Si j'avais du brillant génie
<168>Reçu le rare don du ciel,
J'aurais plus finement su draper la manie
De ce tas d'écoliers qui de Machiavel
Ont fait leçon de perfidie,
Qui, prêts à se canoniser,
Avec un air de modestie,
Ne parlent que de m'écraser.168-a
Mais après les Lettres persanes,
Et les écrits d'un certain juif,168-b
Le lecteur fort rébarbatif
Rira de mes œuvres profanes,
Et, d'un regard un peu trop vif,
Aux ongles connaissant la bête :
J'ai trouvé, dira-t-il, dans l'écrit que l'on fête,
Au lieu d'un maître un apprent.
Ah! pauvre chantre d'Arcadie,
Ainsi tu te peinas en vain
Pour imiter la mélodie
Du rossignol ou du serin;
Tes airs en font la parodie.

(Mars 1760.)


166-8 Il avait paru des Lettres d'un Suisse dans lesquelles le Roi développait la politique de la cour de Vienne. [Voyez t.

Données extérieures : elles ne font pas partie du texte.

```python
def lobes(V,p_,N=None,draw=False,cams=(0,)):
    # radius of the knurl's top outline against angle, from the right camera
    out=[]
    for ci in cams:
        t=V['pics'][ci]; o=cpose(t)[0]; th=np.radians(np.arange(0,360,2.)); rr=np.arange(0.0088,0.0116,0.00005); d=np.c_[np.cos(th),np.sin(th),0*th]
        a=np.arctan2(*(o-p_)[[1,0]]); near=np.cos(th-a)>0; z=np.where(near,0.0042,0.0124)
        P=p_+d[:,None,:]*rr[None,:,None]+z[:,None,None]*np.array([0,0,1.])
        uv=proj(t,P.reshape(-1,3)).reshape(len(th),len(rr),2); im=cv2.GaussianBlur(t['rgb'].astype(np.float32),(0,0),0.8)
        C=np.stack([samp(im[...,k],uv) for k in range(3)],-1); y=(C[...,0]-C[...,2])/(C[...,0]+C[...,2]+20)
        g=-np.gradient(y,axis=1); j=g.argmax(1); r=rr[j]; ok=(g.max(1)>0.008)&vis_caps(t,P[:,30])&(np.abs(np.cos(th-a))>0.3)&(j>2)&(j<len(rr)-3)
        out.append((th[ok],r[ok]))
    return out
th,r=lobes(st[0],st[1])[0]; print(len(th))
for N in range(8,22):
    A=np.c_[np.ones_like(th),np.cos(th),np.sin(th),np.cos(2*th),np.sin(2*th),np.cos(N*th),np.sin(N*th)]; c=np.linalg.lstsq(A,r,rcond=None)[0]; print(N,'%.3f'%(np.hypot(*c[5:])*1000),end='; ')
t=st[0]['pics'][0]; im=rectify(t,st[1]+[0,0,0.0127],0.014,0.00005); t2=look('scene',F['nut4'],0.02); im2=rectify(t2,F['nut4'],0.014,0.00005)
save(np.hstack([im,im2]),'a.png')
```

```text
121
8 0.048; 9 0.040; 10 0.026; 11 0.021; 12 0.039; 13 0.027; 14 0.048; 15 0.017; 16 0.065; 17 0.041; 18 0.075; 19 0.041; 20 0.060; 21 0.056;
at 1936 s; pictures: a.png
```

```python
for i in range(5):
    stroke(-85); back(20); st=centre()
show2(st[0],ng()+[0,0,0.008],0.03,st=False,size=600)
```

XV, Mélanges littéraires, no XVIII et no XIX.]

166-a Voyez t. XV, Mélanges littéraires, no XX.

166-b Voyez t. IV, p. 253 et 254, et ci-dessus, p. 130.

167-a En 1739.

168-a Voyez ci-dessus, p. 11 et 84.

168-b Allusion aux Lettres juives, que le marquis d'Argens avait publiées en 1736.